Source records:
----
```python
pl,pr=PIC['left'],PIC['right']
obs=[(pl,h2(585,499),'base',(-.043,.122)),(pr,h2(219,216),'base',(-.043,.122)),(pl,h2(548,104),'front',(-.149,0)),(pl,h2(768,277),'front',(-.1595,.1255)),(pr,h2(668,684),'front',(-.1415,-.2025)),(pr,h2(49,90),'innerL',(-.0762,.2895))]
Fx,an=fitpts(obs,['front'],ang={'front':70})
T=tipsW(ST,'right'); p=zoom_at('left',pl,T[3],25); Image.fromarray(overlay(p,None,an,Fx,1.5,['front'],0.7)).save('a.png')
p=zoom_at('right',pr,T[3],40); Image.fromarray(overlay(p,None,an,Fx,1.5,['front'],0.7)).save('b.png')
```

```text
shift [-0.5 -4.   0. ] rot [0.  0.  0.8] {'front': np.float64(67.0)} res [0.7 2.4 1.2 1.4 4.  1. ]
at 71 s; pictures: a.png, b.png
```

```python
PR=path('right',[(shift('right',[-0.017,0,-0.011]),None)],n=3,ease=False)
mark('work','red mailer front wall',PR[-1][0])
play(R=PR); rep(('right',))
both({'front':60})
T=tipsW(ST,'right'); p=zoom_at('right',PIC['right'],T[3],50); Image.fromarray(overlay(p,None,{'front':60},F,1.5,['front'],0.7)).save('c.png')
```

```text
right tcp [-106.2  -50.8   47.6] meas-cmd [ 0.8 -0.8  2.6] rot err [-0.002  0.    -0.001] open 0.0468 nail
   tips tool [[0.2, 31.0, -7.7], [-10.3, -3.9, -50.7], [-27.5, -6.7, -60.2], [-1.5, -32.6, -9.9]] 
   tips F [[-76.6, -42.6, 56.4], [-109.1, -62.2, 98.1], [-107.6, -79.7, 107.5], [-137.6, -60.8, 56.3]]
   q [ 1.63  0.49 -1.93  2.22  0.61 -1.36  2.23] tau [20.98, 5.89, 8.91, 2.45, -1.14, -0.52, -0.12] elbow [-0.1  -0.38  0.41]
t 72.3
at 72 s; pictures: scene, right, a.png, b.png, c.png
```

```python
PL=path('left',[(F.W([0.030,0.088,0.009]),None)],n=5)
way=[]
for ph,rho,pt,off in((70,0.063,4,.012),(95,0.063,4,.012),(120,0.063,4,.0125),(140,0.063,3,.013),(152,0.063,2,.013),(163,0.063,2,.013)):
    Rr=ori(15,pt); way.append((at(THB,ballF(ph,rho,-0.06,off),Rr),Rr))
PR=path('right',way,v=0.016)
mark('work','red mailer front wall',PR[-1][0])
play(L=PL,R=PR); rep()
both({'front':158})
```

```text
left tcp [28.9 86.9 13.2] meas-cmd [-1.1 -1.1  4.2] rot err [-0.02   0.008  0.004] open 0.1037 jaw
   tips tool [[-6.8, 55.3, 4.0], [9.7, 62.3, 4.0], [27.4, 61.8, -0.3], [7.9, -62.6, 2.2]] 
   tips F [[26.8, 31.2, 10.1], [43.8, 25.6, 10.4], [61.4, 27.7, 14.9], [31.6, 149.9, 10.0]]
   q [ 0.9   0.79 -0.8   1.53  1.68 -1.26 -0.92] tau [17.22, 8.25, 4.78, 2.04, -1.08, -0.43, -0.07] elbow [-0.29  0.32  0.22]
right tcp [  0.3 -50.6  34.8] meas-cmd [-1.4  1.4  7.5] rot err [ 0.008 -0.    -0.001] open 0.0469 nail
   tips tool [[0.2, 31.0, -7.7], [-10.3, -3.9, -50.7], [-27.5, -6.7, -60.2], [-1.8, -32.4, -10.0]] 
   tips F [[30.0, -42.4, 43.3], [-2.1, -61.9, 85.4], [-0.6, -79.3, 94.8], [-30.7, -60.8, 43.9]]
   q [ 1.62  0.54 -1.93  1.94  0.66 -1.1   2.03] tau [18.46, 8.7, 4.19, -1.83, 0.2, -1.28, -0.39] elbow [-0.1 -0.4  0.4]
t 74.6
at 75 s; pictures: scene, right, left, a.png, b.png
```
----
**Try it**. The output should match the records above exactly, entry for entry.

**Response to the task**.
```python
pl,pr=PIC['left'],PIC['right']
obs=[(pl,h2(585,499),'base',(-.043,.122)),(pr,h2(219,216),'base',(-.043,.122)),(pl,h2(548,104),'front',(-.149,0)),(pl,h2(768,277),'front',(-.1595,.1255)),(pr,h2(668,684),'front',(-.1415,-.2025)),(pr,h2(49,90),'innerL',(-.0762,.2895))]
Fx,an=fitpts(obs,['front'],ang={'front':70})
T=tipsW(ST,'right'); p=zoom_at('left',pl,T[3],25); Image.fromarray(overlay(p,None,an,Fx,1.5,['front'],0.7)).save('a.png')
p=zoom_at('right',pr,T[3],40); Image.fromarray(overlay(p,None,an,Fx,1.5,['front'],0.7)).save('b.png')
```

```text
shift [-0.5 -4.   0. ] rot [0.  0.  0.8] {'front': np.float64(67.0)} res [0.7 2.4 1.2 1.4 4.  1. ]
at 71 s; pictures: a.png, b.png
```

```python
PR=path('right',[(shift('right',[-0.017,0,-0.011]),None)],n=3,ease=False)
mark('work','red mailer front wall',PR[-1][0])
play(R=PR); rep(('right',))
both({'front':60})
T=tipsW(ST,'right'); p=zoom_at('right',PIC['right'],T[3],50); Image.fromarray(overlay(p,None,{'front':60},F,1.5,['front'],0.7)).save('c.png')
```

```text
right tcp [-106.2  -50.8   47.6] meas-cmd [ 0.8 -0.8  2.6] rot err [-0.002  0.    -0.001] open 0.0468 nail
   tips tool [[0.2, 31.0, -7.7], [-10.3, -3.9, -50.7], [-27.5, -6.7, -60.2], [-1.5, -32.6, -9.9]] 
   tips F [[-76.6, -42.6, 56.4], [-109.1, -62.2, 98.1], [-107.6, -79.7, 107.5], [-137.6, -60.8, 56.3]]
   q [ 1.63  0.49 -1.93  2.22  0.61 -1.36  2.23] tau [20.98, 5.89, 8.91, 2.45, -1.14, -0.52, -0.12] elbow [-0.1  -0.38  0.41]
t 72.3
at 72 s; pictures: scene, right, a.png, b.png, c.png
```

```python
PL=path('left',[(F.W([0.030,0.088,0.009]),None)],n=5)
way=[]
for ph,rho,pt,off in((70,0.063,4,.012),(95,0.063,4,.012),(120,0.063,4,.0125),(140,0.063,3,.013),(152,0.063,2,.013),(163,0.063,2,.013)):
    Rr=ori(15,pt); way.append((at(THB,ballF(ph,rho,-0.06,off),Rr),Rr))
PR=path('right',way,v=0.016)
mark('work','red mailer front wall',PR[-1][0])
play(L=PL,R=PR); rep()
both({'front':158})
```

```text
left tcp [28.9 86.9 13.2] meas-cmd [-1.1 -1.1  4.2] rot err [-0.02   0.008  0.004] open 0.1037 jaw
   tips tool [[-6.8, 55.3, 4.0], [9.7, 62.3, 4.0], [27.4, 61.8, -0.3], [7.9, -62.6, 2.2]] 
   tips F [[26.8, 31.2, 10.1], [43.8, 25.6, 10.4], [61.4, 27.7, 14.9], [31.6, 149.9, 10.0]]
   q [ 0.9   0.79 -0.8   1.53  1.68 -1.26 -0.92] tau [17.22, 8.25, 4.78, 2.04, -1.08, -0.43, -0.07] elbow [-0.29  0.32  0.22]
right tcp [  0.3 -50.6  34.8] meas-cmd [-1.4  1.4  7.5] rot err [ 0.008 -0.    -0.001] open 0.0469 nail
   tips tool [[0.2, 31.0, -7.7], [-10.3, -3.9, -50.7], [-27.5, -6.7, -60.2], [-1.8, -32.4, -10.0]] 
   tips F [[30.0, -42.4, 43.3], [-2.1, -61.9, 85.4], [-0.6, -79.3, 94.8], [-30.7, -60.8, 43.9]]
   q [ 1.62  0.54 -1.93  1.94  0.66 -1.1   2.03] tau [18.46, 8.7, 4.19, -1.83, 0.2, -1.28, -0.39] elbow [-0.1 -0.4  0.4]
t 74.6
at 75 s; pictures: scene, right, left, a.png, b.png
```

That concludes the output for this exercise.